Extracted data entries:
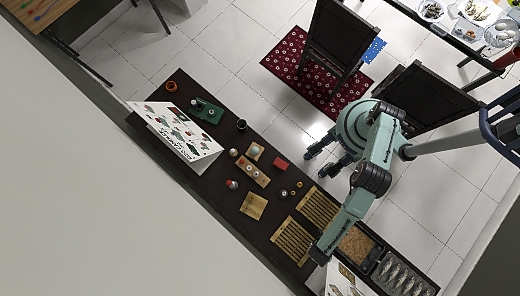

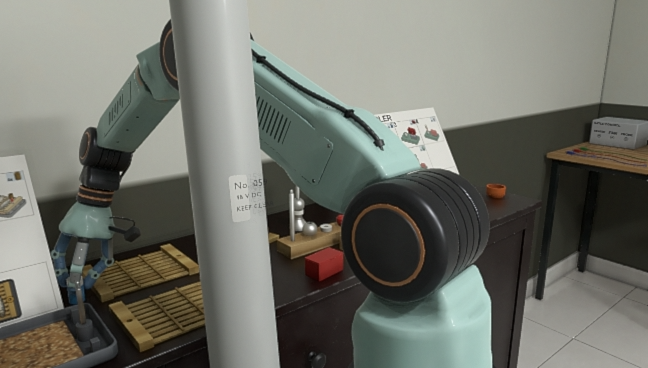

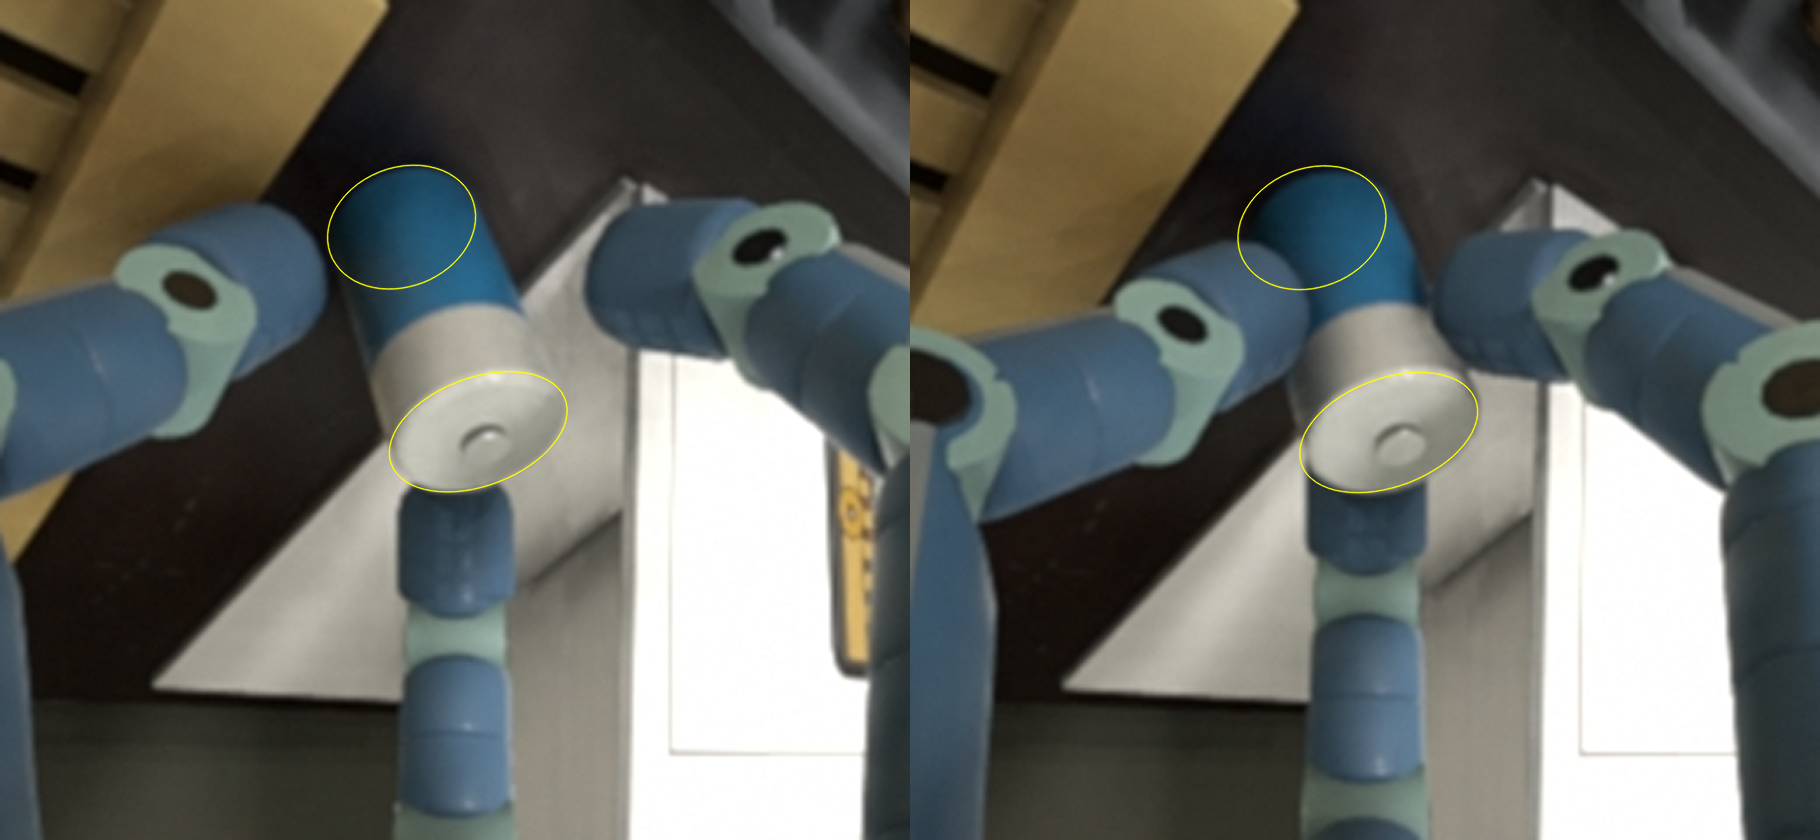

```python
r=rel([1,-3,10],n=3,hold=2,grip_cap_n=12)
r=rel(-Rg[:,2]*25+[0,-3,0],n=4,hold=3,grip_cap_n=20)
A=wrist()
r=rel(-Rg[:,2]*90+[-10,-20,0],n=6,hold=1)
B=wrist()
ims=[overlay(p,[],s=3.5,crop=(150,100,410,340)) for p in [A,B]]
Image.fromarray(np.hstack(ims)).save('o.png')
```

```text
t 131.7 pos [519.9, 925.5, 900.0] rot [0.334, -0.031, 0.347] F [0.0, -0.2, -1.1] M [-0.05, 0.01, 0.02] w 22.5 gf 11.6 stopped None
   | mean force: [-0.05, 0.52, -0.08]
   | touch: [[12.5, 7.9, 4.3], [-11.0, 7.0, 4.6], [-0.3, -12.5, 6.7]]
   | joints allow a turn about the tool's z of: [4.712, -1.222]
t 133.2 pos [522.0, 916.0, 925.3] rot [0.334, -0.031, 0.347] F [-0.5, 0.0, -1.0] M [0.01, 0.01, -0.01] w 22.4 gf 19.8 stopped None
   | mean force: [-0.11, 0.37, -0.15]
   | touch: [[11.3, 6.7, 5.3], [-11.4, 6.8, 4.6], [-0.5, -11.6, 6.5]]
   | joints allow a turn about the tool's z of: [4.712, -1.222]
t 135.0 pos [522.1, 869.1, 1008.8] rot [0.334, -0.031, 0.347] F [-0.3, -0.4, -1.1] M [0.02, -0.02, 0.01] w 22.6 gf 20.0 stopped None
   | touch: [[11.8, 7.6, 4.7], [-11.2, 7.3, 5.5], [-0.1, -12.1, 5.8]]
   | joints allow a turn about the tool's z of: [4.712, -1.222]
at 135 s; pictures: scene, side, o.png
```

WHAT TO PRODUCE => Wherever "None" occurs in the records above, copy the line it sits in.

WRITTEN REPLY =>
t 131.7 pos [519.9, 925.5, 900.0] rot [0.334, -0.031, 0.347] F [0.0, -0.2, -1.1] M [-0.05, 0.01, 0.02] w 22.5 gf 11.6 stopped None
t 133.2 pos [522.0, 916.0, 925.3] rot [0.334, -0.031, 0.347] F [-0.5, 0.0, -1.0] M [0.01, 0.01, -0.01] w 22.4 gf 19.8 stopped None
t 135.0 pos [522.1, 869.1, 1008.8] rot [0.334, -0.031, 0.347] F [-0.3, -0.4, -1.1] M [0.02, -0.02, 0.01] w 22.6 gf 20.0 stopped None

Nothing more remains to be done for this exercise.